Politique
Di Rupo-Magnette : derrière le combat de coqs
09.07.2017
Cela se chuchote partout, de la RTBF jusqu’au Vif-l’Express, qui évoque même une « conspiration » ourdie par le second pour évincer le premier, rien que ça. La rumeur enfle. Di Rupo n’est plus l’homme de la situation. Il ne maîtrise plus rien. Ayant dépassé l’âge de la retraite, il est largement temps qu’il passe la main… à Magnette, le dauphin qu’il a lui-même désigné en le propulsant d’un seul coup au sommet du parti. Aujourd’hui, celui-ci piafferait d’impatience, aspirant, tel Iznogoud, à prendre la place du calife… Bref, une banale rivalité de mâles dominants, dont on ne nous dira rien des éventuels désaccords de fond.
Désaccord : il y en a un pourtant dont on parle. Face à la tornade éthique qui souffle aujourd’hui sur le monde politique, Magnette s’est prononcé clairement pour le « décumul intégral » des fonctions, là où Di Rupo s’est rallié au « décumul des rémunérations » qui préserve le pouvoir de la nomenklatura des mandataires. Le résultat a été serré. Magnette a bénéficié du soutien de quelques poids lourds, comme Rudy Demotte et Laurette Onkelinx qui ne sont pourtant pas des perdreaux de l’année. On sait déjà que, dans certaines fédérations comme Charleroi et Bruxelles, c’est le « décumul intégral » qui sera appliqué. Mais ce désaccord n’est qu’une péripétie face au défi vertigineux que le PS doit affronter au risque de connaître le sort de ses partis-frères de France et des Pays-Bas.
Dans ces deux pays, le PS s’est complètement effondré lors des scrutins de cette année. Et pourtant, ni l’un ni l’autre n’ont été frappé par des scandales du genre Publifin ou Samusocial. Le désaveu qui les frappe ne concerne ni l’éthique ni la « gouvernance » : il est pleinement politique. Car ni en France, ni aux Pays-Bas, la social-démocratie pourtant au pouvoir n’a été en mesure de protéger son électorat face au rouleau compresseur du néo-libéralisme et des politiques d’austérité. Si, massivement, les électeurs de gauche se réfugient dans l’abstention, c’est parce qu’ils ne croient plus à la volonté des partis socialistes de « combattre le monde de la finance ». À ce constat, les « scandales » ne font qu’ajouter une couche : ils ne veulent plus combattre ce monde parce qu’ils en font partie. Non seulement ils ne peuvent pas, mais, fondamentalement, ils ne veulent pas.

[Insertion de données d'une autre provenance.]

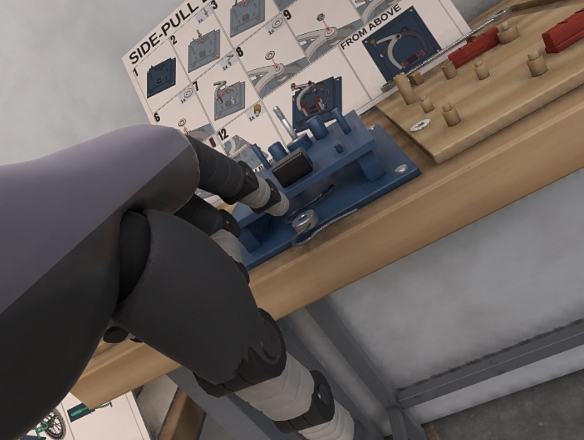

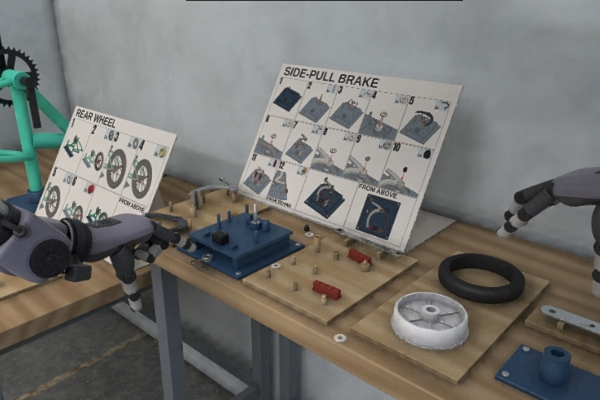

Déficit d’idées ? Au PS, on attend comme le messie les résultats du « chantier des idées » qui reprendra en septembre. Il y aura sans doute du nouveau, à tout le moins sur les institutions et sur la démocratie. Mais tranchera-t-on sur les véritables désaccords stratégiques qui sont des secrets de Polichinelle, alors que la vieille alliance « travailliste » PS-CDH, appuyée sur les piliers traditionnels comme à la belle époque des Golden Sixties, vient d’exploser sans espoir de restauration ? Ne restent en lice que deux orientations : celle que pourrait incarner Jean-Claude Marcourt, dont on connaît le penchant pour des majorités PS-MR à tous les étages, histoire de rassembler toutes les forces vives de la Wallonie qui ne peut plus se permettre des querelles intestines, et celle que pourrait incarner… Paul Magnette. Celui-ci n’a jamais caché son intérêt pour les expériences de Syriza (Grèce) et de Podemos (Espagne) et son option en faveur d’un dépassement de la vieille social-démocratie – il a soutenu passionnément la candidature de Benoit Hamon – , qui passe aussi par un renouvellement radical du casting et une orientation « unitaire » en direction du PTB et d’Écolo, qui ne sont pas forcément disposés à lui faire de cadeau. Quoi qu’il en soit, un simple ravalement de façade ne suffira pas à éviter au PS un destin « à la française ».